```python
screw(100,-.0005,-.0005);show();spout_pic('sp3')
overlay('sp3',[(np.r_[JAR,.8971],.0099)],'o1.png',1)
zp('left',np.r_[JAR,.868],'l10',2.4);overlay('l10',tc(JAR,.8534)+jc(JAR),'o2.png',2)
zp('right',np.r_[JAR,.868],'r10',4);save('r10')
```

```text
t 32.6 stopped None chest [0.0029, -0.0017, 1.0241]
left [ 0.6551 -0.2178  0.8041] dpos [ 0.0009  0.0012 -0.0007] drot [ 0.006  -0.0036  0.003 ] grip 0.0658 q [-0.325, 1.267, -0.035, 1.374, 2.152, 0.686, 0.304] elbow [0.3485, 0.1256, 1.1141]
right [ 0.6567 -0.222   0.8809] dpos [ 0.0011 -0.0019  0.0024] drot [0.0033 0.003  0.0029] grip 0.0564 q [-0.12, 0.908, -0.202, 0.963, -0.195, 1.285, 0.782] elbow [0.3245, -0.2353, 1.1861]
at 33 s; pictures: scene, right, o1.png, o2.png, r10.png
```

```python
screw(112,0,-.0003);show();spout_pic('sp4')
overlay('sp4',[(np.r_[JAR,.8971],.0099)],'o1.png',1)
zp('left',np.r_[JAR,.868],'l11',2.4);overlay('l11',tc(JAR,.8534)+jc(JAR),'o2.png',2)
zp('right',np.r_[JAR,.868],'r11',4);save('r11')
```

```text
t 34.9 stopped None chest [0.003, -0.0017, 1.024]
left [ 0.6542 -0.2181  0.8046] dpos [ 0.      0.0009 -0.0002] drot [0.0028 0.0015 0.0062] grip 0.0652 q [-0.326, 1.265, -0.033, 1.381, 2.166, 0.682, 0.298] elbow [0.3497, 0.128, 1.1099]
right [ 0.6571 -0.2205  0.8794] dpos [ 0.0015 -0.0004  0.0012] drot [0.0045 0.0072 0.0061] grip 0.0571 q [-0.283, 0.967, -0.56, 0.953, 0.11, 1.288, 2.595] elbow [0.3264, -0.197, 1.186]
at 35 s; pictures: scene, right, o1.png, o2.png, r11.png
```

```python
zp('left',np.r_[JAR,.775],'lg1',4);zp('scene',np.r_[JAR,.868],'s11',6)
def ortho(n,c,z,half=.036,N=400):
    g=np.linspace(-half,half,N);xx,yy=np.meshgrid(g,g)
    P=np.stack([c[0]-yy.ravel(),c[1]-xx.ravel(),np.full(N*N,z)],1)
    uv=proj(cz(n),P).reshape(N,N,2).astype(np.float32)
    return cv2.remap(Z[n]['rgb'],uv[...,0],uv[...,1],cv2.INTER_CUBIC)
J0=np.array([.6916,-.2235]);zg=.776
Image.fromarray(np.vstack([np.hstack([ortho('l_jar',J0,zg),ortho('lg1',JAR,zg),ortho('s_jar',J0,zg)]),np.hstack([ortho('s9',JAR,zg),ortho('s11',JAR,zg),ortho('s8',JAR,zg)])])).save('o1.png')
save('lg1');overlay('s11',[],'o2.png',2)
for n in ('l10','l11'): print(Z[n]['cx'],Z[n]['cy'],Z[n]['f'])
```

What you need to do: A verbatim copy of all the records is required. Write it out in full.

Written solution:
```python
screw(100,-.0005,-.0005);show();spout_pic('sp3')
overlay('sp3',[(np.r_[JAR,.8971],.0099)],'o1.png',1)
zp('left',np.r_[JAR,.868],'l10',2.4);overlay('l10',tc(JAR,.8534)+jc(JAR),'o2.png',2)
zp('right',np.r_[JAR,.868],'r10',4);save('r10')
```

```text
t 32.6 stopped None chest [0.0029, -0.0017, 1.0241]
left [ 0.6551 -0.2178  0.8041] dpos [ 0.0009  0.0012 -0.0007] drot [ 0.006  -0.0036  0.003 ] grip 0.0658 q [-0.325, 1.267, -0.035, 1.374, 2.152, 0.686, 0.304] elbow [0.3485, 0.1256, 1.1141]
right [ 0.6567 -0.222   0.8809] dpos [ 0.0011 -0.0019  0.0024] drot [0.0033 0.003  0.0029] grip 0.0564 q [-0.12, 0.908, -0.202, 0.963, -0.195, 1.285, 0.782] elbow [0.3245, -0.2353, 1.1861]
at 33 s; pictures: scene, right, o1.png, o2.png, r10.png
```

```python
screw(112,0,-.0003);show();spout_pic('sp4')
overlay('sp4',[(np.r_[JAR,.8971],.0099)],'o1.png',1)
zp('left',np.r_[JAR,.868],'l11',2.4);overlay('l11',tc(JAR,.8534)+jc(JAR),'o2.png',2)
zp('right',np.r_[JAR,.868],'r11',4);save('r11')
```

```text
t 34.9 stopped None chest [0.003, -0.0017, 1.024]
left [ 0.6542 -0.2181  0.8046] dpos [ 0.      0.0009 -0.0002] drot [0.0028 0.0015 0.0062] grip 0.0652 q [-0.326, 1.265, -0.033, 1.381, 2.166, 0.682, 0.298] elbow [0.3497, 0.128, 1.1099]
right [ 0.6571 -0.2205  0.8794] dpos [ 0.0015 -0.0004  0.0012] drot [0.0045 0.0072 0.0061] grip 0.0571 q [-0.283, 0.967, -0.56, 0.953, 0.11, 1.288, 2.595] elbow [0.3264, -0.197, 1.186]
at 35 s; pictures: scene, right, o1.png, o2.png, r11.png
```

```python
zp('left',np.r_[JAR,.775],'lg1',4);zp('scene',np.r_[JAR,.868],'s11',6)
def ortho(n,c,z,half=.036,N=400):
    g=np.linspace(-half,half,N);xx,yy=np.meshgrid(g,g)
    P=np.stack([c[0]-yy.ravel(),c[1]-xx.ravel(),np.full(N*N,z)],1)
    uv=proj(cz(n),P).reshape(N,N,2).astype(np.float32)
    return cv2.remap(Z[n]['rgb'],uv[...,0],uv[...,1],cv2.INTER_CUBIC)
J0=np.array([.6916,-.2235]);zg=.776
Image.fromarray(np.vstack([np.hstack([ortho('l_jar',J0,zg),ortho('lg1',JAR,zg),ortho('s_jar',J0,zg)]),np.hstack([ortho('s9',JAR,zg),ortho('s11',JAR,zg),ortho('s8',JAR,zg)])])).save('o1.png')
save('lg1');overlay('s11',[],'o2.png',2)
for n in ('l10','l11'): print(Z[n]['cx'],Z[n]['cy'],Z[n]['f'])
```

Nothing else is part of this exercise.